It’s Not That Cold in Here and Other Fun Things to Say to Women of a Certain Age 

The population of the United States is aging and women typically outlast men. Especially, with all these old dudes thinking they’re Lance Armstrong and spend 14 hours a day riding on their bikes doing nerve damage to their already fickle junk; non-functioning business will not kill you, but an unsatisfied lady-friend might.

I digress.

Speaking to this older population can be daunting. They have years of experience with all sorts of things, even if they tell you the same story about Doris over and over. Strike up a conversation and learn something. If you need help, some convo kindling can be found below.

It’s not that cold in here

You will notice that even when it’s sweltering women of a certain age will be wrapped in shawls and wearing woolen tights. They’ll be in summer dresses and knee high boots. They wear gloves in summer.

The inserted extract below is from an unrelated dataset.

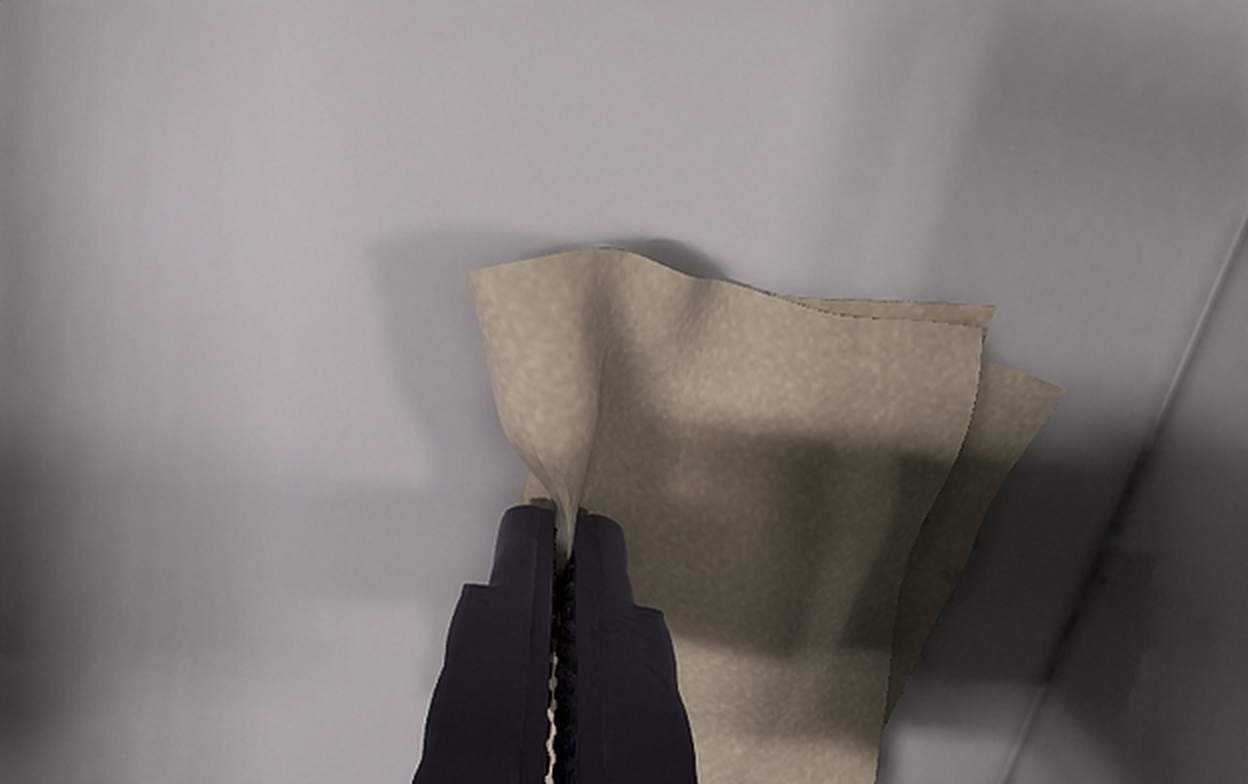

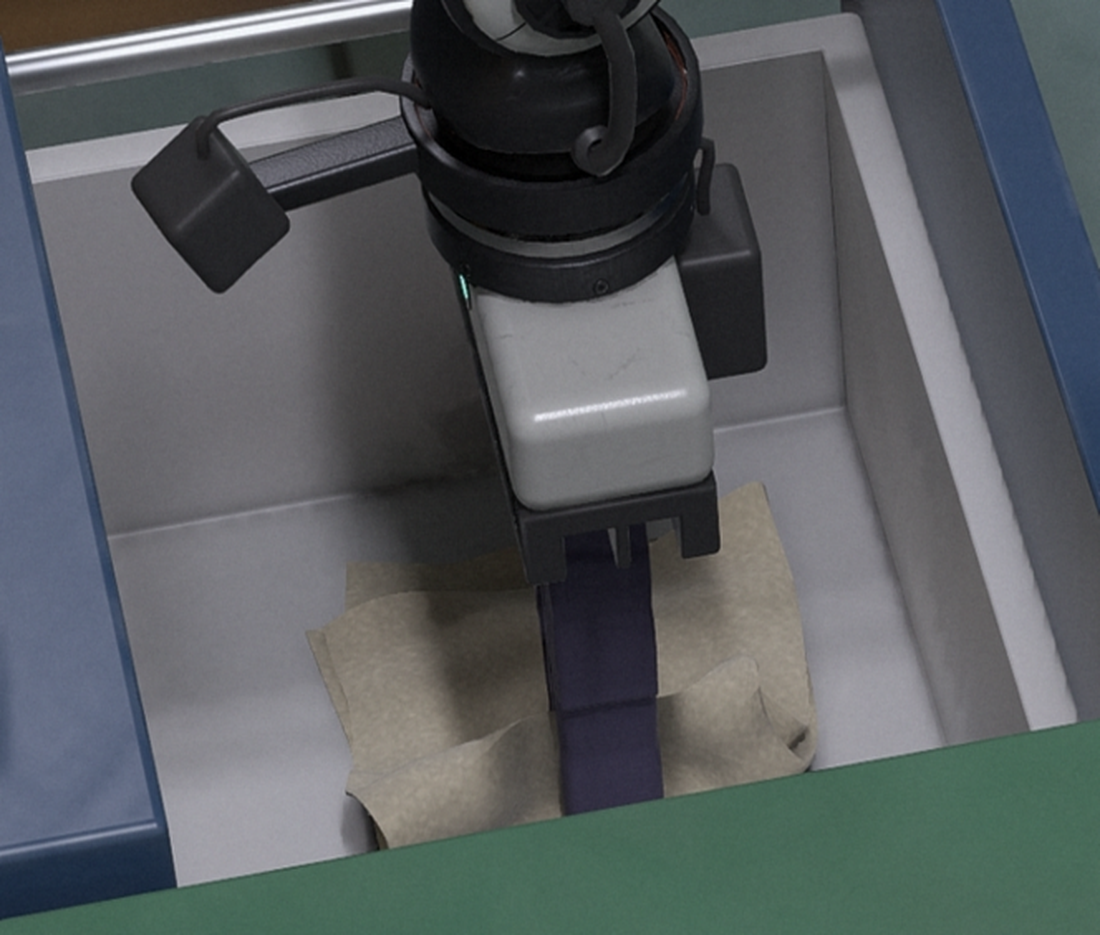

I’m sure there is something behind their layering strategies, maybe it’s general preparedness, or all women hit 50ish and become schizophrenic.

If you don’t bring it up, you’ll never know what they’re working at.

You look good, for your age

Everyone deserves a compliment now and again. And maybe you need tips on finding lipsticks that match the inside of your lips.  Or maybe their day needs brightening, its hard to tell when they have crows feet that deep, but tell them they look good, like a grandma who just got her hair set for the week.

Do you have a tampon?

Ok, this one is a bit gender specific but you know.

This makes them feel young and needed. They will always have a tampon, it’ll probably be as old as you are and bigger than half of your former lovers. But you will suffer to know this women better. This is how they dealt with womanhood back in their day be one with them, try to enjoy it…

Why didn’t you change the fucking toilet paper roll?

These bitches think that because they raised their ungrateful fucking children, who never changed the toilet paper after the end of the roll that they can neglect the paper tubes hanging on to the holder thing. They don’t give a shit that the new roll is sliding all over the floor getting icky. So ask them. Ask them what the fuck you ever did to them to make them feel that this is acceptable behavior.